The event, held at the Murambi Genocide Memorial that April, made a powerful impression on many who attended. Murambi is a former technical school where 50,000 Tutsis were murdered; hundreds of desiccated bodies are displayed as testimonial. A Tutsi woman whose arm had been chopped off addressed the gathering, along with the Hutu man (now, improbably, a close friend) who attacked her and murdered her baby. In the council sessions, members of both groups confided their hopes and sorrows with unaccustomed candour. Seide described his plans for the California prison system, where he envisioned groups of inmates teaching council to others. And some of the Rwandans suggested that such a scheme could be a cost-effective way to help reintegrate jailed génocidaires.

Higiro agreed. Soon afterward, he established a new NGO: the Rwanda Center for Council. By autumn, he had recruited a dozen members and convinced top correctional officials that the practice used for healing at the German death camp could have value in Rwanda as well.

The parallels between the Holocaust and the Rwandan genocide are easy to see: in both cases, national authorities led a systematic effort to wipe out a minority group, and came appallingly close to succeeding.

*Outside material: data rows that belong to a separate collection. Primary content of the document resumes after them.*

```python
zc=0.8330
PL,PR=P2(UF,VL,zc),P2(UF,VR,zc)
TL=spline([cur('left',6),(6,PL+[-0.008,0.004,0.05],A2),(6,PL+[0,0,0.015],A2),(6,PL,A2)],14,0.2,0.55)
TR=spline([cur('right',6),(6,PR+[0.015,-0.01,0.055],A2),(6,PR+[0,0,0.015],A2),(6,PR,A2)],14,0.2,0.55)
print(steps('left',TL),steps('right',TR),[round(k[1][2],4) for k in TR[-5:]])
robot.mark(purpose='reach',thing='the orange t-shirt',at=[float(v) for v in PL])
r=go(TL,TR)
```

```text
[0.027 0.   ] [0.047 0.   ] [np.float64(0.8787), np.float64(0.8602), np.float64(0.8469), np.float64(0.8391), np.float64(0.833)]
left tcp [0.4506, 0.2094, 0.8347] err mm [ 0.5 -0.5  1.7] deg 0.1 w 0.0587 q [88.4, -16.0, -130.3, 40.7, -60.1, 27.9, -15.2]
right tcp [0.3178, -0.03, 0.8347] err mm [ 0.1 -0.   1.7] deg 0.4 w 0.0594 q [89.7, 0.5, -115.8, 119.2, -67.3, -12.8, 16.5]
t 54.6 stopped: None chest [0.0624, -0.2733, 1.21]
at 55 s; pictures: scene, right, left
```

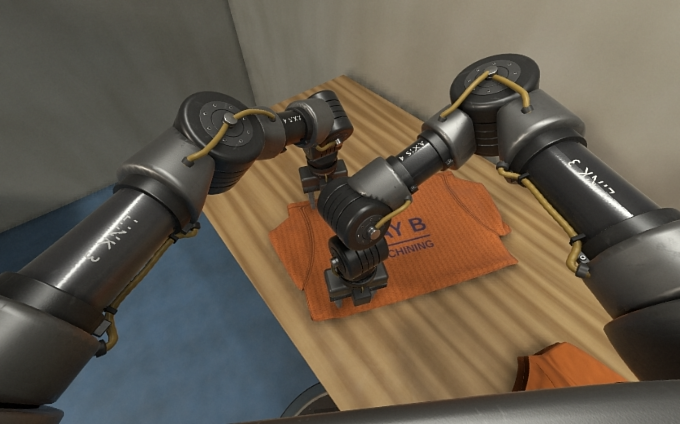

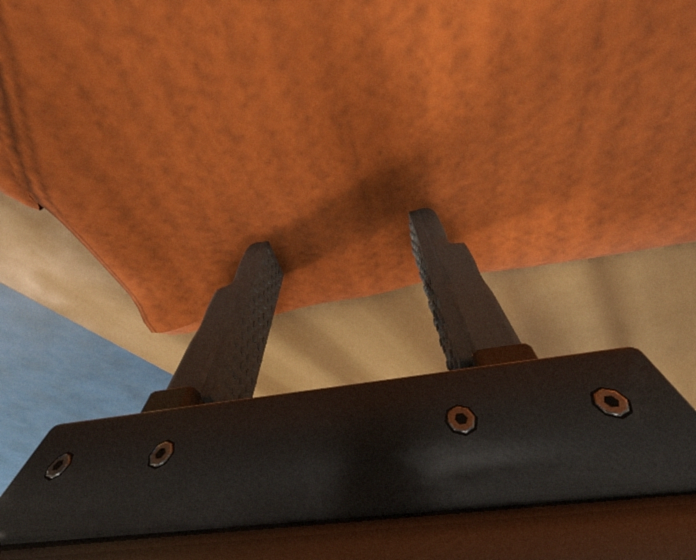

Yet the differences are also striking. To begin with, the Nazis exploited a homegrown prejudice – anti-Semitism – common across Europe and centuries-old. The hatred of Hutu for Tutsi, for all its intensity, had shallower roots. The two groups once lived in harmony as fluid social castes (respectively, peasants and herders), with the Tutsis constituting about 15 per cent of the population. But when Belgian colonists arrived in 1918, they declared the typically taller, lighter-skinned Tutsis racially superior, and began turning them into oppressive overseers. When anti-Tutsi violence erupted in the 1950s, the Belgians switched sides, helping Hutu demagogues rise to power. After independence in 1962, those leaders organised a string of pogroms, culminating in the putative Final Solution of 1994.

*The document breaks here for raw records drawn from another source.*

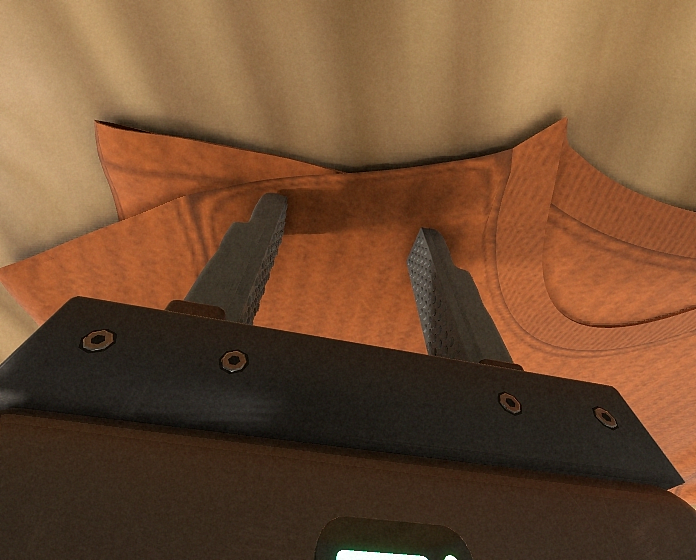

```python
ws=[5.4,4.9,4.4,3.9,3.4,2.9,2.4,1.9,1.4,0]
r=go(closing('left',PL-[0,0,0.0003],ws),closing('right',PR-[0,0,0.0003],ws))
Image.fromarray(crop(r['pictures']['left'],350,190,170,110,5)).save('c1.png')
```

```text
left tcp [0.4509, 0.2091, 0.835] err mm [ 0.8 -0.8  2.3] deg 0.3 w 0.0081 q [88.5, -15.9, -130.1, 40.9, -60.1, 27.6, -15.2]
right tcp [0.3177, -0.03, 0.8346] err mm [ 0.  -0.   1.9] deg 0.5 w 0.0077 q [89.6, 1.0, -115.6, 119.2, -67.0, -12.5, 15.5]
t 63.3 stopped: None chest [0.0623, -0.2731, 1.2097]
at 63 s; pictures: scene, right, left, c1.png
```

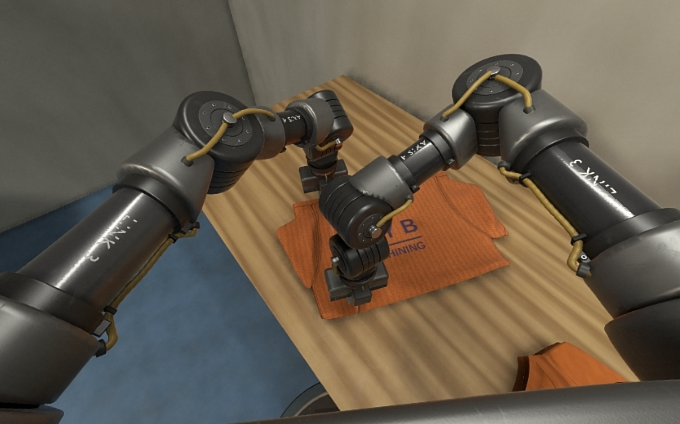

The murders took place in homes and offices, in schoolyards and churches, in hospitals and on the street

The two genocides differed in their execution, too. In Europe, Jews were shipped to distant camps and worked to death or liquidated using industrial methods. In Rwanda, the butchery was low-tech and intensely personal. Nearly 1 million people participated directly, with an estimated 200,000 doing the actual killing. The murders took place in homes and offices, in schoolyards and churches, in hospitals and on the street. Neighbours killed neighbours. Teachers killed students. Doctors killed patients. Priests helped death squads massacre their parishioners.

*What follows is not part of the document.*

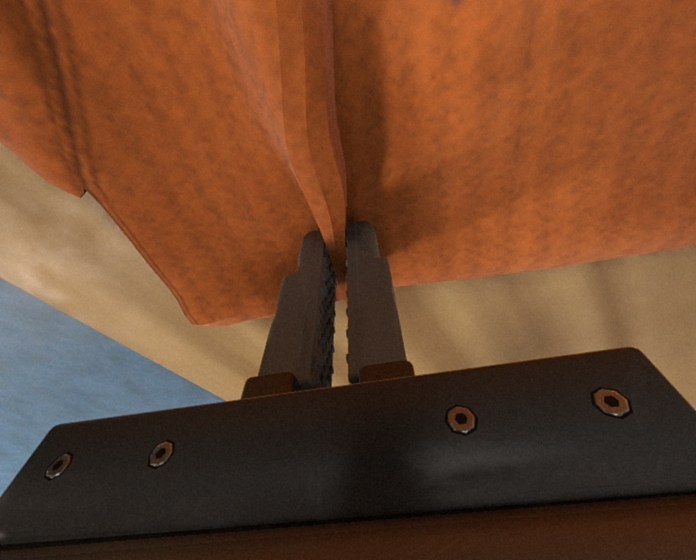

‘At first you cut timidly, then time helps you grow into it,’ a Hutu named Alphonse recalls in Machete Season (2003), an oral history by the French journalist Jean Hatzfeld. ‘Some colleagues learned the exact way to strike – on the side of the neck or the back of the head – to hasten the end.’ But efficiency often took a backseat to sadistic pleasure. A common technique was to sever a Tutsi’s hands and feet (‘cutting him down to size’, in the génocidaires’ parlance), and leave him to die in agony. Women were raped en masse, then drenched with petrol and set on fire; others were skewered from vagina to throat with sharpened poles. Parents were forced to drown their children in latrines before being tossed in themselves. Hutus who refused to kill were often slain as well. After a hard day’s work, the murderers partied together, swilling beer and barbecuing stolen cattle.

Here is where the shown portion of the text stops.